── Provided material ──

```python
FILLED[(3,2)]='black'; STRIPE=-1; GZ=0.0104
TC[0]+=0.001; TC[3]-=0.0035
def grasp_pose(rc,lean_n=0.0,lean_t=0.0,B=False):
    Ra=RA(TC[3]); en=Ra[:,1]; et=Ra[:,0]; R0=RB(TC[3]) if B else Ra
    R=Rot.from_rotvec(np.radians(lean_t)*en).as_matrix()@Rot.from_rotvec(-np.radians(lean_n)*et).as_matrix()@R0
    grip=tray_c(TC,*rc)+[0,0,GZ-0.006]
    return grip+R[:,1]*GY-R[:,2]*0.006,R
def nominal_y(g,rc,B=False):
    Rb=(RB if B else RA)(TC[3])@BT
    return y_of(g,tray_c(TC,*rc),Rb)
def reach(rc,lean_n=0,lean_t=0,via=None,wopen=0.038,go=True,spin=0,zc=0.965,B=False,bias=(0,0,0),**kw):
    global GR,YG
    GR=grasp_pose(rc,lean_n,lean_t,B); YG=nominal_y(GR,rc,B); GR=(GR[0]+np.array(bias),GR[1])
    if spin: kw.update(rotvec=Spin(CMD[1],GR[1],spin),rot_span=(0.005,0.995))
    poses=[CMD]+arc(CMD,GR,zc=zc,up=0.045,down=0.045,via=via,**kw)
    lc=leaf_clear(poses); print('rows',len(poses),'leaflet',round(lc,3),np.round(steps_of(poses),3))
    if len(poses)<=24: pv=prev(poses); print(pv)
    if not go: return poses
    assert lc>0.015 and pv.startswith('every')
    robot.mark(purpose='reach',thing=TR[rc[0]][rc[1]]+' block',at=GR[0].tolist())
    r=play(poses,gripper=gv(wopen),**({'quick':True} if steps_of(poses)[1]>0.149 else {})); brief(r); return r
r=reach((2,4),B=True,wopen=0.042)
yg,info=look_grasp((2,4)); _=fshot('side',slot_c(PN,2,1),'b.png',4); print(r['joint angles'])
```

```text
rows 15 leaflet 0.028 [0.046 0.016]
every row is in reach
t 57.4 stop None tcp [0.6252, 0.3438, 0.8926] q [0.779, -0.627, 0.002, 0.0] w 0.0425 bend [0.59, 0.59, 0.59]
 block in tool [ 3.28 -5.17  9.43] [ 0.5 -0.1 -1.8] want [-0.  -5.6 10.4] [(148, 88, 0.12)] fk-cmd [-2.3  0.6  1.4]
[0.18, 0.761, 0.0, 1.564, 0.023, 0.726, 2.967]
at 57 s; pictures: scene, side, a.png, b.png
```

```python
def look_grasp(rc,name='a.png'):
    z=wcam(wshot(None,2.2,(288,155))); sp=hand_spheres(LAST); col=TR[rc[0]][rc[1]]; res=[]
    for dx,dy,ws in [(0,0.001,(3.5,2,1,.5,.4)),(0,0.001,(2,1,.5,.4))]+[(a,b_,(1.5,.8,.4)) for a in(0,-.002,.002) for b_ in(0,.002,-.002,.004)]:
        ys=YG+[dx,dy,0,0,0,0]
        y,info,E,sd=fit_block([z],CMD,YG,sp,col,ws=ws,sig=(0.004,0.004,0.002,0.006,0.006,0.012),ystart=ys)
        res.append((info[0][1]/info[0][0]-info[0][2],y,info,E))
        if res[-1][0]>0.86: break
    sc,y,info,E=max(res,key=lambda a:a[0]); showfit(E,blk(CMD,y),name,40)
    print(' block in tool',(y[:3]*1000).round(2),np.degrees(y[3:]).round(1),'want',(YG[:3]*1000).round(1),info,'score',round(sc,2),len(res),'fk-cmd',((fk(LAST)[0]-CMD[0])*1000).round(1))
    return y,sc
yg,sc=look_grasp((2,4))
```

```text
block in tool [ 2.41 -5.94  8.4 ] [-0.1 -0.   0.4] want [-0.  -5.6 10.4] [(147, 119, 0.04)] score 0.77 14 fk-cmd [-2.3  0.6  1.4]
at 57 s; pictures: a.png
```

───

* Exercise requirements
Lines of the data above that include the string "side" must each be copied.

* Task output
yg,info=look_grasp((2,4)); _=fshot('side',slot_c(PN,2,1),'b.png',4); print(r['joint angles'])
at 57 s; pictures: scene, side, a.png, b.png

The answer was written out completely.